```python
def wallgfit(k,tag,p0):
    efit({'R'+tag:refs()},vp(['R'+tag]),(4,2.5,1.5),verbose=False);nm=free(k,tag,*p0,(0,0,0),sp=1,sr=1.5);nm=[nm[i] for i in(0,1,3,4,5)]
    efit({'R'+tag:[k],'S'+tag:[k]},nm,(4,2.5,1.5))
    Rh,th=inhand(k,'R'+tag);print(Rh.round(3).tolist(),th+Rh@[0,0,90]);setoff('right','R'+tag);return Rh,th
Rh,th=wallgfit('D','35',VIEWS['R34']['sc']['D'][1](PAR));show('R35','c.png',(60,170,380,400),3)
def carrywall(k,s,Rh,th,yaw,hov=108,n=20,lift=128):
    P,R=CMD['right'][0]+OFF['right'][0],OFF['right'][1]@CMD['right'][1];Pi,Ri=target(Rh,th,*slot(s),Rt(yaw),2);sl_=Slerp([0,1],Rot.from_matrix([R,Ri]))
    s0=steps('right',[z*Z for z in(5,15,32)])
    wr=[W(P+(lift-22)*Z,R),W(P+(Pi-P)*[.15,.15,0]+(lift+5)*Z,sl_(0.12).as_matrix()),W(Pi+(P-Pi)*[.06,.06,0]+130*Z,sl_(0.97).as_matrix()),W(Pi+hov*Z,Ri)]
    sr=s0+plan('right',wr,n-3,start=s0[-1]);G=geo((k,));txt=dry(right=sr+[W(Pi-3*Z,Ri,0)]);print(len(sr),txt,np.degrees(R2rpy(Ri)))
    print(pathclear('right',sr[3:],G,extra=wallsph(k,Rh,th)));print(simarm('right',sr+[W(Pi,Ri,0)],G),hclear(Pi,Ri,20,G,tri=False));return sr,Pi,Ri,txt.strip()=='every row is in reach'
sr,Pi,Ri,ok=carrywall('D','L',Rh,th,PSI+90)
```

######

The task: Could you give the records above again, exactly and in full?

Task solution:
```python
def wallgfit(k,tag,p0):
    efit({'R'+tag:refs()},vp(['R'+tag]),(4,2.5,1.5),verbose=False);nm=free(k,tag,*p0,(0,0,0),sp=1,sr=1.5);nm=[nm[i] for i in(0,1,3,4,5)]
    efit({'R'+tag:[k],'S'+tag:[k]},nm,(4,2.5,1.5))
    Rh,th=inhand(k,'R'+tag);print(Rh.round(3).tolist(),th+Rh@[0,0,90]);setoff('right','R'+tag);return Rh,th
Rh,th=wallgfit('D','35',VIEWS['R34']['sc']['D'][1](PAR));show('R35','c.png',(60,170,380,400),3)
def carrywall(k,s,Rh,th,yaw,hov=108,n=20,lift=128):
    P,R=CMD['right'][0]+OFF['right'][0],OFF['right'][1]@CMD['right'][1];Pi,Ri=target(Rh,th,*slot(s),Rt(yaw),2);sl_=Slerp([0,1],Rot.from_matrix([R,Ri]))
    s0=steps('right',[z*Z for z in(5,15,32)])
    wr=[W(P+(lift-22)*Z,R),W(P+(Pi-P)*[.15,.15,0]+(lift+5)*Z,sl_(0.12).as_matrix()),W(Pi+(P-Pi)*[.06,.06,0]+130*Z,sl_(0.97).as_matrix()),W(Pi+hov*Z,Ri)]
    sr=s0+plan('right',wr,n-3,start=s0[-1]);G=geo((k,));txt=dry(right=sr+[W(Pi-3*Z,Ri,0)]);print(len(sr),txt,np.degrees(R2rpy(Ri)))
    print(pathclear('right',sr[3:],G,extra=wallsph(k,Rh,th)));print(simarm('right',sr+[W(Pi,Ri,0)],G),hclear(Pi,Ri,20,G,tri=False));return sr,Pi,Ri,txt.strip()=='every row is in reach'
sr,Pi,Ri,ok=carrywall('D','L',Rh,th,PSI+90)
```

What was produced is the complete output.